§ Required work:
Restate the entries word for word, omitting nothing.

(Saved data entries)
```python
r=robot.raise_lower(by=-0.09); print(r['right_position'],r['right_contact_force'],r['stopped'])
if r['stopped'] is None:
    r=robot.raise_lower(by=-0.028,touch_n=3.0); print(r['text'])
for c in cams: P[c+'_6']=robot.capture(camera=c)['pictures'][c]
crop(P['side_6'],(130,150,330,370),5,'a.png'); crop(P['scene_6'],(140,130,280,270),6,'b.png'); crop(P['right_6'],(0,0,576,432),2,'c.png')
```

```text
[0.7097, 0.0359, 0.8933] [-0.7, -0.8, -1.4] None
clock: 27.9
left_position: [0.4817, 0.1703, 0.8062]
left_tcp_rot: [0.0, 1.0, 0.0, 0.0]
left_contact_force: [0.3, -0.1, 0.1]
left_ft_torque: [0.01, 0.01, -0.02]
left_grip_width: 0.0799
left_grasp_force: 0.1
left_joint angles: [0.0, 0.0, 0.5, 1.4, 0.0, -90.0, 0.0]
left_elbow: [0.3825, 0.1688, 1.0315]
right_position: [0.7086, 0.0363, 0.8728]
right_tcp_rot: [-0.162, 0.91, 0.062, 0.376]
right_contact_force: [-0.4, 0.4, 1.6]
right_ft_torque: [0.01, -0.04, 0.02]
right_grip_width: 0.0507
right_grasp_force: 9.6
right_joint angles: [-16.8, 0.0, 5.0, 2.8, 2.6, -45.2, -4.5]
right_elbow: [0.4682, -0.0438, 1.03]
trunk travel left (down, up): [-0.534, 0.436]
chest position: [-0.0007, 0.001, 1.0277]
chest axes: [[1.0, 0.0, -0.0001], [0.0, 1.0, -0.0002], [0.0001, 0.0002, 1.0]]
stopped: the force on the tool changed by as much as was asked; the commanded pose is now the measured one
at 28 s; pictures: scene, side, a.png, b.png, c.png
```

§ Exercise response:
```python
r=robot.raise_lower(by=-0.09); print(r['right_position'],r['right_contact_force'],r['stopped'])
if r['stopped'] is None:
    r=robot.raise_lower(by=-0.028,touch_n=3.0); print(r['text'])
for c in cams: P[c+'_6']=robot.capture(camera=c)['pictures'][c]
crop(P['side_6'],(130,150,330,370),5,'a.png'); crop(P['scene_6'],(140,130,280,270),6,'b.png'); crop(P['right_6'],(0,0,576,432),2,'c.png')
```

```text
[0.7097, 0.0359, 0.8933] [-0.7, -0.8, -1.4] None
clock: 27.9
left_position: [0.4817, 0.1703, 0.8062]
left_tcp_rot: [0.0, 1.0, 0.0, 0.0]
left_contact_force: [0.3, -0.1, 0.1]
left_ft_torque: [0.01, 0.01, -0.02]
left_grip_width: 0.0799
left_grasp_force: 0.1
left_joint angles: [0.0, 0.0, 0.5, 1.4, 0.0, -90.0, 0.0]
left_elbow: [0.3825, 0.1688, 1.0315]
right_position: [0.7086, 0.0363, 0.8728]
right_tcp_rot: [-0.162, 0.91, 0.062, 0.376]
right_contact_force: [-0.4, 0.4, 1.6]
right_ft_torque: [0.01, -0.04, 0.02]
right_grip_width: 0.0507
right_grasp_force: 9.6
right_joint angles: [-16.8, 0.0, 5.0, 2.8, 2.6, -45.2, -4.5]
right_elbow: [0.4682, -0.0438, 1.03]
trunk travel left (down, up): [-0.534, 0.436]
chest position: [-0.0007, 0.001, 1.0277]
chest axes: [[1.0, 0.0, -0.0001], [0.0, 1.0, -0.0002], [0.0001, 0.0002, 1.0]]
stopped: the force on the tool changed by as much as was asked; the commanded pose is now the measured one
at 28 s; pictures: scene, side, a.png, b.png, c.png
```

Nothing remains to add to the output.